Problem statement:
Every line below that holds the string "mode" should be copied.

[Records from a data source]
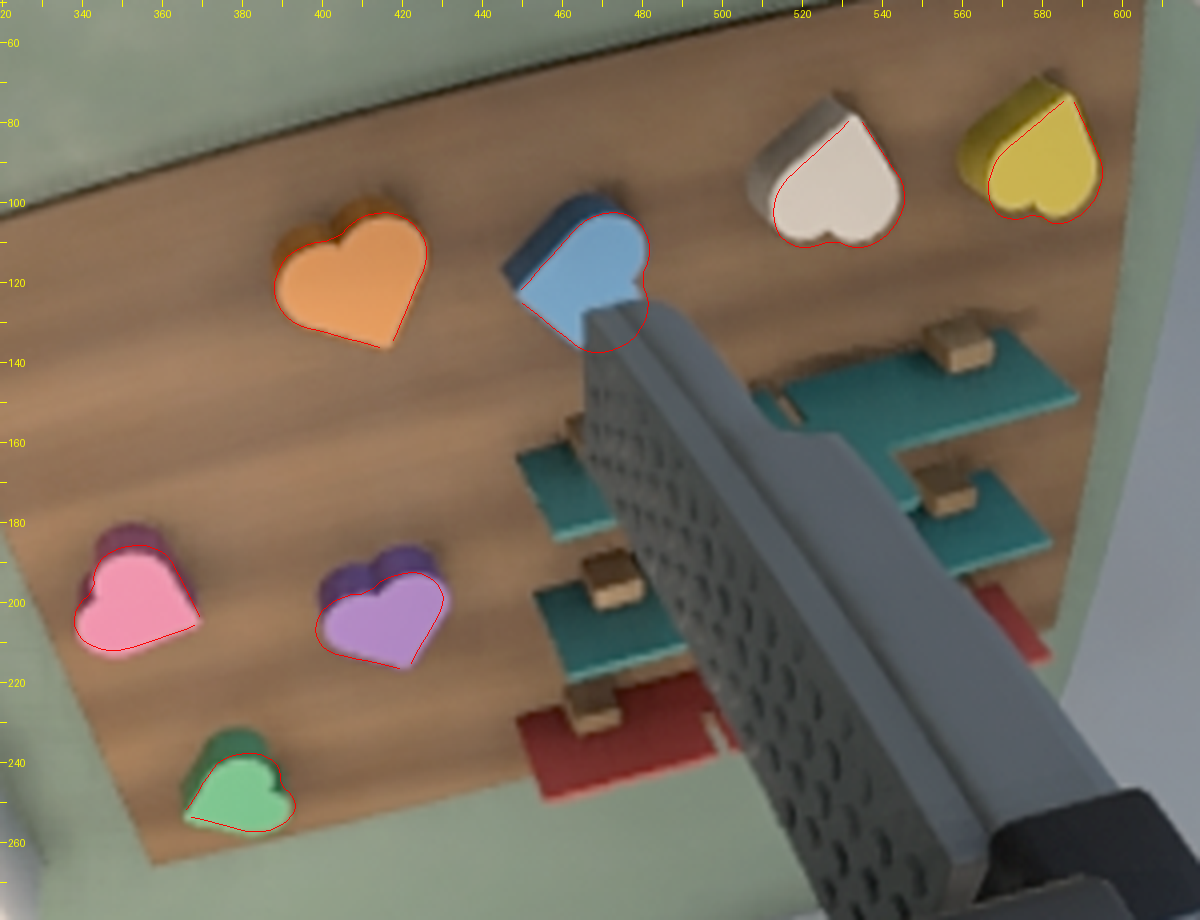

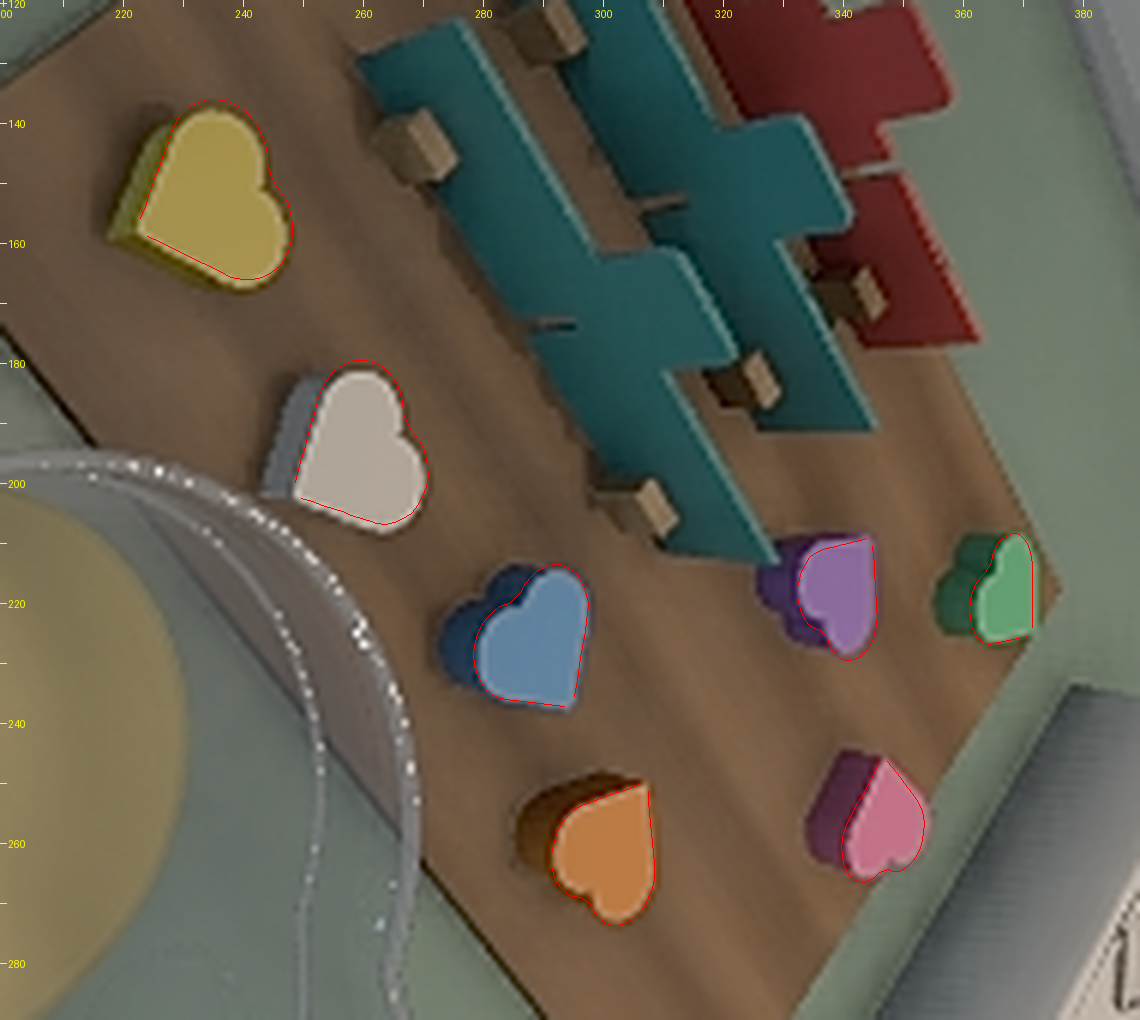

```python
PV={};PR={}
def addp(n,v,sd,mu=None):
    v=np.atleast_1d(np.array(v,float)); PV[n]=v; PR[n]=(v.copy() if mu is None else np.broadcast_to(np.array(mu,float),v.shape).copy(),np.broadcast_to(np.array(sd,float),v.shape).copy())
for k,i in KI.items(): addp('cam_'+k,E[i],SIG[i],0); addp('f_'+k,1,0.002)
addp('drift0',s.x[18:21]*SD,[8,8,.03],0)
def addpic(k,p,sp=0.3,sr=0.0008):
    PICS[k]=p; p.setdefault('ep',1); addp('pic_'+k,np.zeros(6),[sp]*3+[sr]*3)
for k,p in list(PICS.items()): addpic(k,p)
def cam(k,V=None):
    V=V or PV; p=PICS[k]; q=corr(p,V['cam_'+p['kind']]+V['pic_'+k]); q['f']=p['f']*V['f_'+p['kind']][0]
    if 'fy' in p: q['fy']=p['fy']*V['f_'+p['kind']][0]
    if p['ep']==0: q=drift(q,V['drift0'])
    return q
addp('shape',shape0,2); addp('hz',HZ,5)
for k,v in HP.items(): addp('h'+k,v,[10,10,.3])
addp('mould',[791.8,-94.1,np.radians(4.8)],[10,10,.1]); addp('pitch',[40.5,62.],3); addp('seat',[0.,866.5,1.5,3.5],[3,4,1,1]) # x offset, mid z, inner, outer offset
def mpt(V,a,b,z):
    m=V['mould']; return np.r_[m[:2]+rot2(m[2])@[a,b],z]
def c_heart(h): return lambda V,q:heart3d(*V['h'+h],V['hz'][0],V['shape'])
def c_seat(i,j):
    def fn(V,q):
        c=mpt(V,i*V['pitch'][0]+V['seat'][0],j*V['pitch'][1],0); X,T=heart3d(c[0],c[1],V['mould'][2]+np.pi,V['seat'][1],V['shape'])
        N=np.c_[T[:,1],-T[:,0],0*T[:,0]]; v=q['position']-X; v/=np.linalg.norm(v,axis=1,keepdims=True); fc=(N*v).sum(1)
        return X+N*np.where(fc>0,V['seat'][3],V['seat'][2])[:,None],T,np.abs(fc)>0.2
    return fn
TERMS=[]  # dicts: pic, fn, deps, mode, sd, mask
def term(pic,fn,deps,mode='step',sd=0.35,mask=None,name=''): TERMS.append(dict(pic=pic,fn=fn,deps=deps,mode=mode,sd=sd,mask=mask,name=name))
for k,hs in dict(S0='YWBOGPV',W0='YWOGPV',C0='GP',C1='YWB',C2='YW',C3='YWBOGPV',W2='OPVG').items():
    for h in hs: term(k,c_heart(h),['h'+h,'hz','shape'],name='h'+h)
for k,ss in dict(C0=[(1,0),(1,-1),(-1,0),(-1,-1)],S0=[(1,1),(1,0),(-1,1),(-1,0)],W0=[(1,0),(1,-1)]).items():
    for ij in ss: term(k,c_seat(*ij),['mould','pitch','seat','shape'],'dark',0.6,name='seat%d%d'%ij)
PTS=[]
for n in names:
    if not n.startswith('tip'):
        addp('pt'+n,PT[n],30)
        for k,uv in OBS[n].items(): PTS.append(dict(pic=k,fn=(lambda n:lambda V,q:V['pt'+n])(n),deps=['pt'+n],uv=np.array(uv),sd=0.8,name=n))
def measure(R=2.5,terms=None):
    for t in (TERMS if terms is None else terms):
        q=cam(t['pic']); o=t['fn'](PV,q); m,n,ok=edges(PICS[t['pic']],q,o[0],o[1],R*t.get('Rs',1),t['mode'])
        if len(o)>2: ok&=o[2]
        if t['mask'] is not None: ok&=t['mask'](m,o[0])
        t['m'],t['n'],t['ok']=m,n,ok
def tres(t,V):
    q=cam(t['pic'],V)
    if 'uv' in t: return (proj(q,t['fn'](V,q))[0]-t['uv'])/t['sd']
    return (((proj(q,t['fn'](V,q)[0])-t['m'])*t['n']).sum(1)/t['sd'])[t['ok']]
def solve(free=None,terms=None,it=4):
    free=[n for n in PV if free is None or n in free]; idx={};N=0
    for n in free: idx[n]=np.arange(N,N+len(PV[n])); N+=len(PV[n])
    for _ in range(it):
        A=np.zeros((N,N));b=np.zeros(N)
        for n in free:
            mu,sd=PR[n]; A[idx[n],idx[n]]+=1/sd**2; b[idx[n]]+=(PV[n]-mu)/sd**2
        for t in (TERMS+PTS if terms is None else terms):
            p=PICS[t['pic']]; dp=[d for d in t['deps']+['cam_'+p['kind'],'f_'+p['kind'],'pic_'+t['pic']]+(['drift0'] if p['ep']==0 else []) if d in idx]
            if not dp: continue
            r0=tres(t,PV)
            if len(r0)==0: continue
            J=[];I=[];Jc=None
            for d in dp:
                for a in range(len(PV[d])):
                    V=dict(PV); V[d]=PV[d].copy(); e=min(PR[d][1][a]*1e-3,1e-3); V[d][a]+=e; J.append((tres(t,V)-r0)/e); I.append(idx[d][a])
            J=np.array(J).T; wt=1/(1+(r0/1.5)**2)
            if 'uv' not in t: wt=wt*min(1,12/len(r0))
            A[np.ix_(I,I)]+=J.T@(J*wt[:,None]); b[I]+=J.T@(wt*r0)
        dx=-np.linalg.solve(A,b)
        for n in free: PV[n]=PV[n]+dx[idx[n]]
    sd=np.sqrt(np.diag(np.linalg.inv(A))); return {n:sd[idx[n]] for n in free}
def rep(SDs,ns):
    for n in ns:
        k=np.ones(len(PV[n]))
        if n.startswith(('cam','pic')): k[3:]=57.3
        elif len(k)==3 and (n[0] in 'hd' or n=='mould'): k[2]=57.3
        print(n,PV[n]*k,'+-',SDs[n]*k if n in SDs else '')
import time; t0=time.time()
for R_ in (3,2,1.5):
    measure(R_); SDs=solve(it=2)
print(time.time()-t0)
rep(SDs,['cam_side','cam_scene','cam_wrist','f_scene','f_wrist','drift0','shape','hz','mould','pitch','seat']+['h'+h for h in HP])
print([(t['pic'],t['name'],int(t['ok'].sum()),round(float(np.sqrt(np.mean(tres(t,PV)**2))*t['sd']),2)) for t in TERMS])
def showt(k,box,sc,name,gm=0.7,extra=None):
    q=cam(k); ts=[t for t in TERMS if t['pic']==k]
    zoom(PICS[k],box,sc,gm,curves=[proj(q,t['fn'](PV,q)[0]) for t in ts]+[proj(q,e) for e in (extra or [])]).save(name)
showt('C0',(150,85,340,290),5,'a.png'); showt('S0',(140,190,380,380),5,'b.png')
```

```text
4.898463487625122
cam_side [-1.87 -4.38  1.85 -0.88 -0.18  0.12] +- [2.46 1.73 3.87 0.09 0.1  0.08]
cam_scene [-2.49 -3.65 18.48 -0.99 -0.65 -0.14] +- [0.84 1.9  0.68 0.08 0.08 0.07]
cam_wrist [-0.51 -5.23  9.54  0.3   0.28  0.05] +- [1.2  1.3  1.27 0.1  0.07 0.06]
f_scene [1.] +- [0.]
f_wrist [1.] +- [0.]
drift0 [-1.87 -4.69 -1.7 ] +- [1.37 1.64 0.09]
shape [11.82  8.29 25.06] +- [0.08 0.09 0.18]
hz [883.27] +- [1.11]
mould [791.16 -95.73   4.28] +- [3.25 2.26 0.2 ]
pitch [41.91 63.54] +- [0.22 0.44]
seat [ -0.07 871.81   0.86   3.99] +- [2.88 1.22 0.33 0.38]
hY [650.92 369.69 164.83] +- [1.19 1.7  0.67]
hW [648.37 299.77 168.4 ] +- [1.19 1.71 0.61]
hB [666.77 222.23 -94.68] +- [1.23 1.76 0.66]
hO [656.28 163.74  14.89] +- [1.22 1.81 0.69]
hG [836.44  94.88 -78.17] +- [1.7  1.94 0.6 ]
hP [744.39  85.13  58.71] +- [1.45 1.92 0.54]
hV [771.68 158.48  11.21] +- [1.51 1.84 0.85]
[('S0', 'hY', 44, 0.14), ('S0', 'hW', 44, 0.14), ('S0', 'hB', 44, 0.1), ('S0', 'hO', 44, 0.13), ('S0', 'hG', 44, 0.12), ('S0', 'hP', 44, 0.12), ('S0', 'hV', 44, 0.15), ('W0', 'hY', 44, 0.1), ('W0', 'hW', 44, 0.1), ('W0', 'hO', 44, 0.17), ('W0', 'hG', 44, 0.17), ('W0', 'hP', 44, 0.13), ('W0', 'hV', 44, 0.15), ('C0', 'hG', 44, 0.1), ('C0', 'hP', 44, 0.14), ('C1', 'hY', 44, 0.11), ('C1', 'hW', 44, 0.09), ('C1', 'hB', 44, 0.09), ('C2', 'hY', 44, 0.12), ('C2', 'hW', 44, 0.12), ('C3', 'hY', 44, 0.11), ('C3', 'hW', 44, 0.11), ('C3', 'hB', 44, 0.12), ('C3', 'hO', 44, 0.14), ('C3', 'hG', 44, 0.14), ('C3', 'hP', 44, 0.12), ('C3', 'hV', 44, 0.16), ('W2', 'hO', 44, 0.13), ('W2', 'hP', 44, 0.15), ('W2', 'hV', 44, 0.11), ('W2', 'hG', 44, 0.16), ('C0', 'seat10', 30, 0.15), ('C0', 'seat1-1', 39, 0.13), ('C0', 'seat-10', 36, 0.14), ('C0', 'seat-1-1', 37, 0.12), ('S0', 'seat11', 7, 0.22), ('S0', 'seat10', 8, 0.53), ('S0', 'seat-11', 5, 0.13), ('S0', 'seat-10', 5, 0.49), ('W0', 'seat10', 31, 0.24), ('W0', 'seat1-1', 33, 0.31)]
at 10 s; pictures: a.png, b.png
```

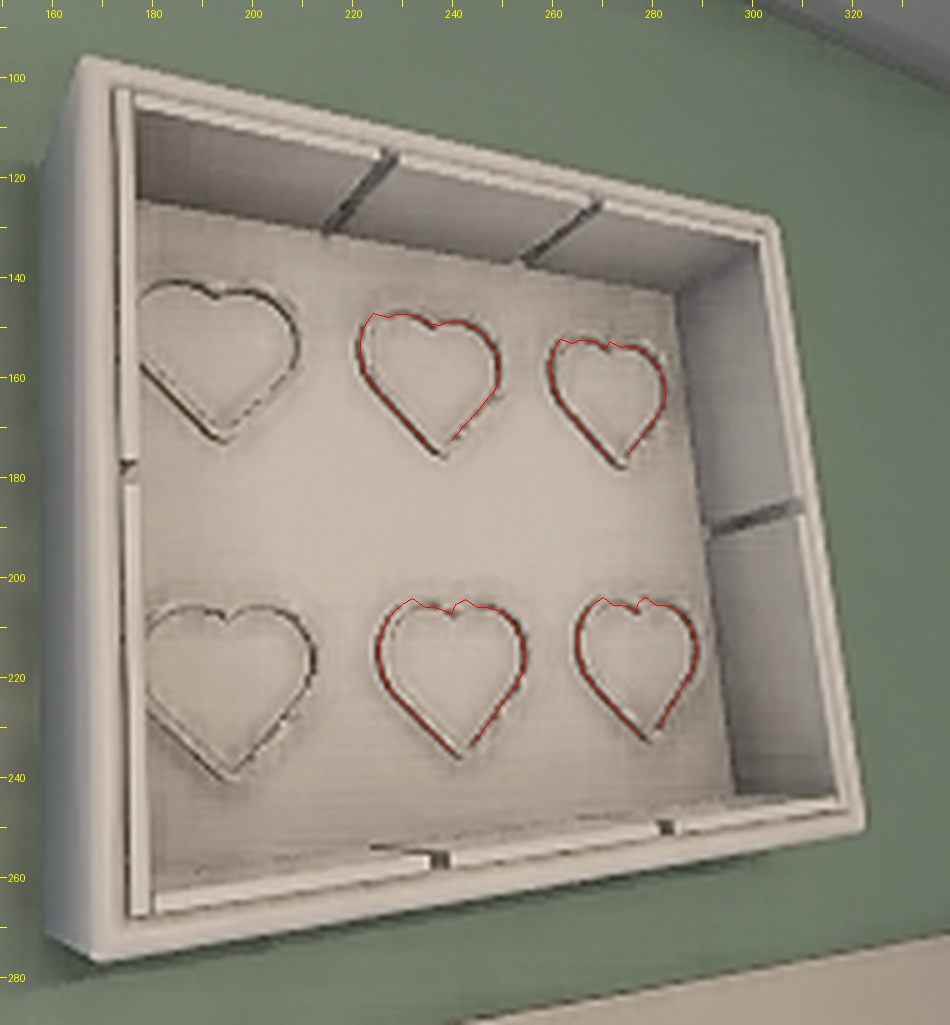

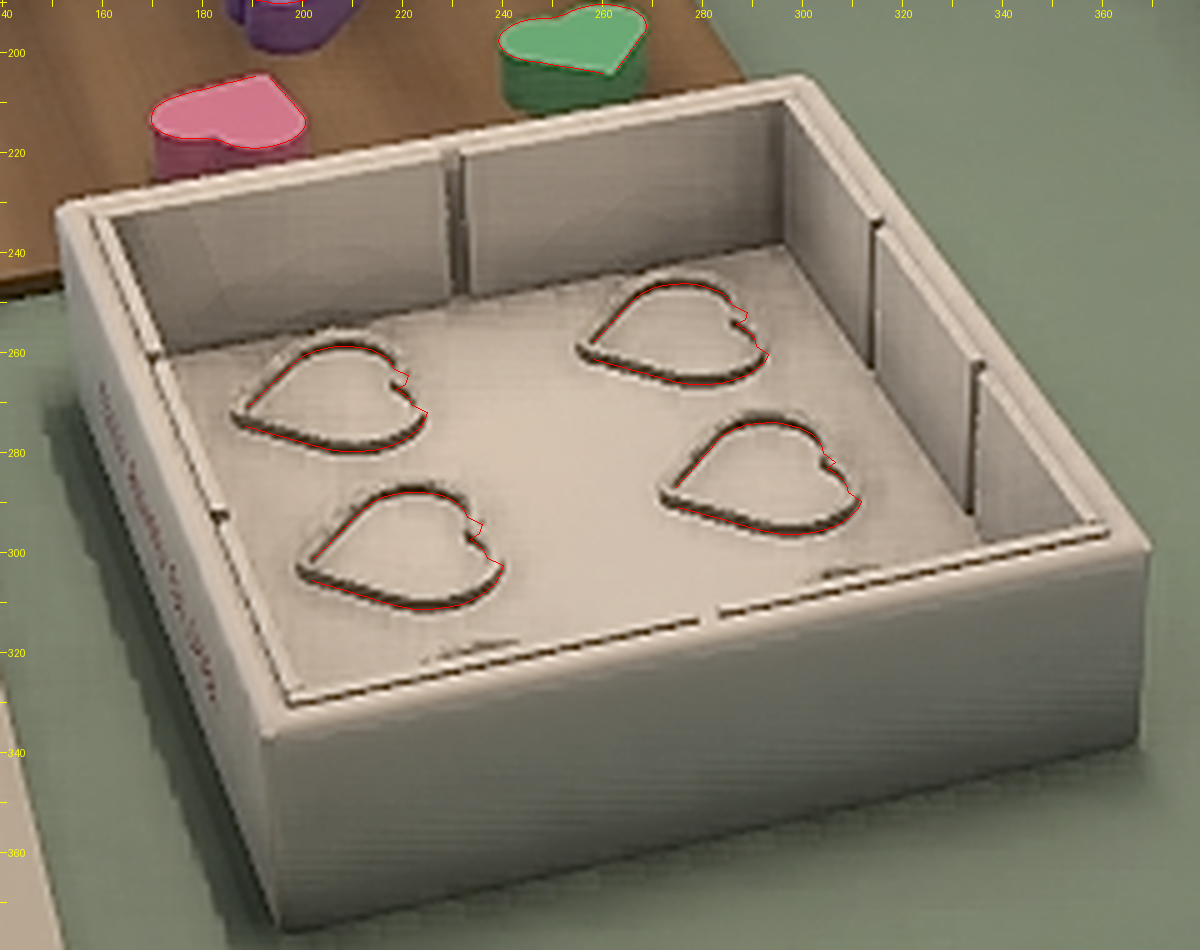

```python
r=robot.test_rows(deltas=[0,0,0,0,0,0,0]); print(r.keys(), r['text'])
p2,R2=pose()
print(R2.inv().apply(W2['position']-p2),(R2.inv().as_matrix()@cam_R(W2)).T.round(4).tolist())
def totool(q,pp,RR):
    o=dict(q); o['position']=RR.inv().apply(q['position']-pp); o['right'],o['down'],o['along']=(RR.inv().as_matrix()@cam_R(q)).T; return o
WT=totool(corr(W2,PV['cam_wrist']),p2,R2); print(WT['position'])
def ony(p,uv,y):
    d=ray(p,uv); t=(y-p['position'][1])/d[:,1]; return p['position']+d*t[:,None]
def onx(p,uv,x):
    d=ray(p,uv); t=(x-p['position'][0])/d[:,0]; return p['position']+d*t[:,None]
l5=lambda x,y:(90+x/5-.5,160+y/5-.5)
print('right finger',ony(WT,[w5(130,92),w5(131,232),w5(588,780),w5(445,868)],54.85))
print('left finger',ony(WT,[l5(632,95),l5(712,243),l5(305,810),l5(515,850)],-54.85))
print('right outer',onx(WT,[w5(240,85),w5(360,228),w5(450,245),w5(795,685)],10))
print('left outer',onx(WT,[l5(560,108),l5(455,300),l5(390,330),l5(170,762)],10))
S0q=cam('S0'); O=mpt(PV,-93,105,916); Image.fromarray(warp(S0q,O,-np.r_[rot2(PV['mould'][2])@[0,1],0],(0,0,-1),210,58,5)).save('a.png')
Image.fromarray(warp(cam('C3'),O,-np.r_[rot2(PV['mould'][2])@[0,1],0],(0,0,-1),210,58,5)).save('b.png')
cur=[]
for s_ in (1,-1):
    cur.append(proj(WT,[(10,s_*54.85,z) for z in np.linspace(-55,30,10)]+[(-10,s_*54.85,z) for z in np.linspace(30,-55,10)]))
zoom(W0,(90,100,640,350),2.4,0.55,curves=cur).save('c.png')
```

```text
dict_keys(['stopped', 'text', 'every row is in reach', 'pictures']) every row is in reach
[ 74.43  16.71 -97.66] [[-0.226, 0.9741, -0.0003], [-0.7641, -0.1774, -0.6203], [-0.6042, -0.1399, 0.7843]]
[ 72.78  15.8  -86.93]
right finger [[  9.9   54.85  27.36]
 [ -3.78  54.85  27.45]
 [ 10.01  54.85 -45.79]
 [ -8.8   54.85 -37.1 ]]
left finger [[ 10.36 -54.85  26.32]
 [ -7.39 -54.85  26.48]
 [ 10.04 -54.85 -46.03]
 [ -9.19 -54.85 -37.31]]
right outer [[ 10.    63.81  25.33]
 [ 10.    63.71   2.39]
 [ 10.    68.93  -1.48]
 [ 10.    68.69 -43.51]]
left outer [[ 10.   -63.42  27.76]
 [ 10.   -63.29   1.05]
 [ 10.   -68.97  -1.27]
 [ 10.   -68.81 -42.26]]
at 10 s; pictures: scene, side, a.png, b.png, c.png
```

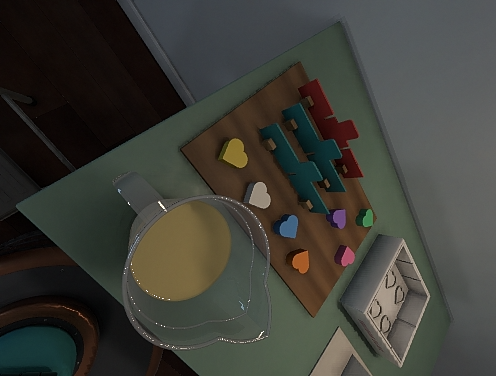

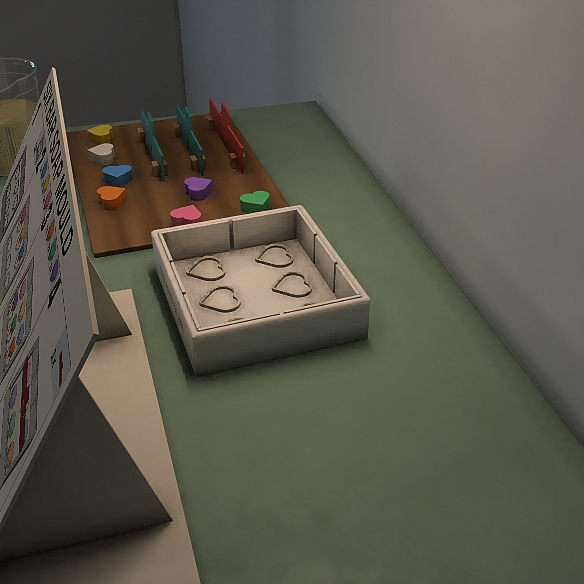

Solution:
TERMS=[]  # dicts: pic, fn, deps, mode, sd, mask
def term(pic,fn,deps,mode='step',sd=0.35,mask=None,name=''): TERMS.append(dict(pic=pic,fn=fn,deps=deps,mode=mode,sd=sd,mask=mask,name=name))
        q=cam(t['pic']); o=t['fn'](PV,q); m,n,ok=edges(PICS[t['pic']],q,o[0],o[1],R*t.get('Rs',1),t['mode'])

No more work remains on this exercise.